There has been no major improvement in Ireland’s overall water quality in the last six years, with our dwindling pristine river sites at risk of extinction without significant changes, says a landmark EPA report.

The State of the Environment Report, released today, states that we have failed to meet our target to improve the ecological status of Ireland’s rivers, lakes, estuaries and coastal waters by 13.6% from 2009 levels.

The target is outlined in the first cycle of the River Basin Management Plan, a recurring six-year action plan to protect, improve and sustainably manage Ireland’s water.

While the quality of our waters remain among the best in Europe, there is still room for improvement, according to EPA Director General, Laura Burke.

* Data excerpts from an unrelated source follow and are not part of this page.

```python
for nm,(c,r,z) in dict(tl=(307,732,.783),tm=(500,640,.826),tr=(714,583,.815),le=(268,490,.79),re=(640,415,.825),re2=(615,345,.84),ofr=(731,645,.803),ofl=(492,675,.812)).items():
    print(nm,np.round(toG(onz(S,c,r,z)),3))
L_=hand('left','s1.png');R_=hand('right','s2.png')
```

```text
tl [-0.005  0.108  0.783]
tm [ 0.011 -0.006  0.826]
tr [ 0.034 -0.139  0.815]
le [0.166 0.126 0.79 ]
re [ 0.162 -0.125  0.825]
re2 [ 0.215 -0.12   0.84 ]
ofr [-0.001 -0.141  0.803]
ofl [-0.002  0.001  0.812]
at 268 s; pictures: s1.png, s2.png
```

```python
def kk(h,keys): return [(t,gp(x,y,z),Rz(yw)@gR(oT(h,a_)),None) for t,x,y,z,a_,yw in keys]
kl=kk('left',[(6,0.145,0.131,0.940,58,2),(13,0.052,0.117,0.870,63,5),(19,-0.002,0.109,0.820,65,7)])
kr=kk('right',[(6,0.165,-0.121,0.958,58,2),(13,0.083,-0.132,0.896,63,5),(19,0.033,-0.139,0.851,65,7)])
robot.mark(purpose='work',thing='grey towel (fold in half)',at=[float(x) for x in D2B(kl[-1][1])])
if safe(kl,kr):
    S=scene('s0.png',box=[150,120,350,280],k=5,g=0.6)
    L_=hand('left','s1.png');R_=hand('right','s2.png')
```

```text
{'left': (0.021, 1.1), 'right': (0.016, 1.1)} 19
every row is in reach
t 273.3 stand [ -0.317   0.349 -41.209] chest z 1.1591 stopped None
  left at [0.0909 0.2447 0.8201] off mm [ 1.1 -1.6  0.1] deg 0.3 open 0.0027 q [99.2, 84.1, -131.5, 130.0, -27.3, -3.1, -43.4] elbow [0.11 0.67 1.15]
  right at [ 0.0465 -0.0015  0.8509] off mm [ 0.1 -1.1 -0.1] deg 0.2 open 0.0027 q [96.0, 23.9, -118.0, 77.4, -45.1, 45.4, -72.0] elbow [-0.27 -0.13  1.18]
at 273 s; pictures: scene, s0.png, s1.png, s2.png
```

“We need to act with a much greater sense of urgency,” she said at today’s launch. “There are many worrying signals warning us that we are in danger.”

There has been a dramatic reduction in our high quality rivers over the past three decades, declining from over 500 in the late 1980s to only 21 recorded during the latest monitoring period of 2013 to 2015.

According to the report, unless effective measures are urgently put in place, our remaining high quality river sites “could become extinct from the Irish landscape”.

“We’ve lost the best of our best water quality,” said EPA environmental scientist, Andy Fanning. “We do see there’s a need for focusing in on protecting the high quality and restoring those ones that have dropped.”

He said, however, that this will be a very difficult task to achieve if rivers fall below the second highest ecological quality rating of 4.5.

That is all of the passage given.